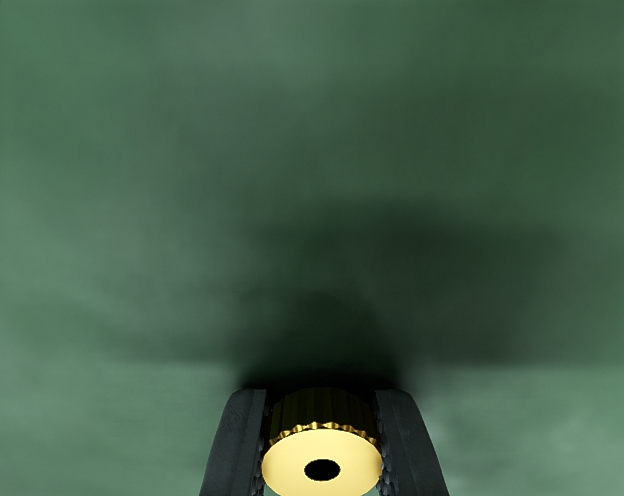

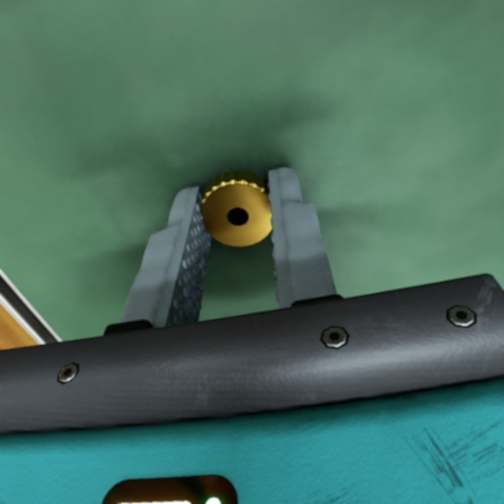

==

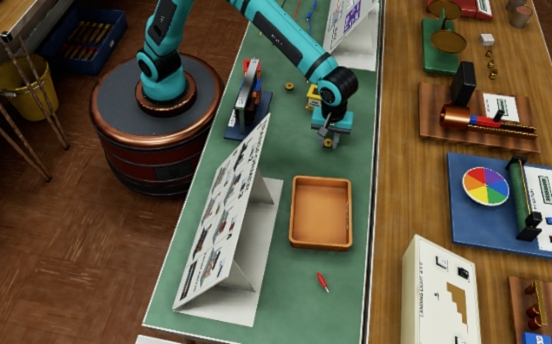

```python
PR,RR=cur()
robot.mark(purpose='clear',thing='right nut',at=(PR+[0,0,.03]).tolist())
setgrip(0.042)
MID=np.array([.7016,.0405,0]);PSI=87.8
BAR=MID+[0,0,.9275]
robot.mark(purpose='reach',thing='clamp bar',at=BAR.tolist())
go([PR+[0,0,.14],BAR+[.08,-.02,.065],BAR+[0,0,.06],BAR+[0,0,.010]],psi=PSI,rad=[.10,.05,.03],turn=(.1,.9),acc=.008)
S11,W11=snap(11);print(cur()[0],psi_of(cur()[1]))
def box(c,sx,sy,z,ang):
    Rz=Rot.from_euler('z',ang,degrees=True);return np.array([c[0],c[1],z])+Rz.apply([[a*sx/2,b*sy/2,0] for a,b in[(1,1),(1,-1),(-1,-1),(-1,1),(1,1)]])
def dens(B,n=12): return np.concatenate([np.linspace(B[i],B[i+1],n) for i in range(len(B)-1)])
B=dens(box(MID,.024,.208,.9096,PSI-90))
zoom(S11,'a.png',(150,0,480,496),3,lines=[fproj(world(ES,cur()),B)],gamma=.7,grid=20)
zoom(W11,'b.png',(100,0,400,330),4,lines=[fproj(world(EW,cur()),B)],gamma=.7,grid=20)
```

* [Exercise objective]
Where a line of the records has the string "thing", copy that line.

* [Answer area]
robot.mark(purpose='clear',thing='right nut',at=(PR+[0,0,.03]).tolist())
robot.mark(purpose='reach',thing='clamp bar',at=BAR.tolist())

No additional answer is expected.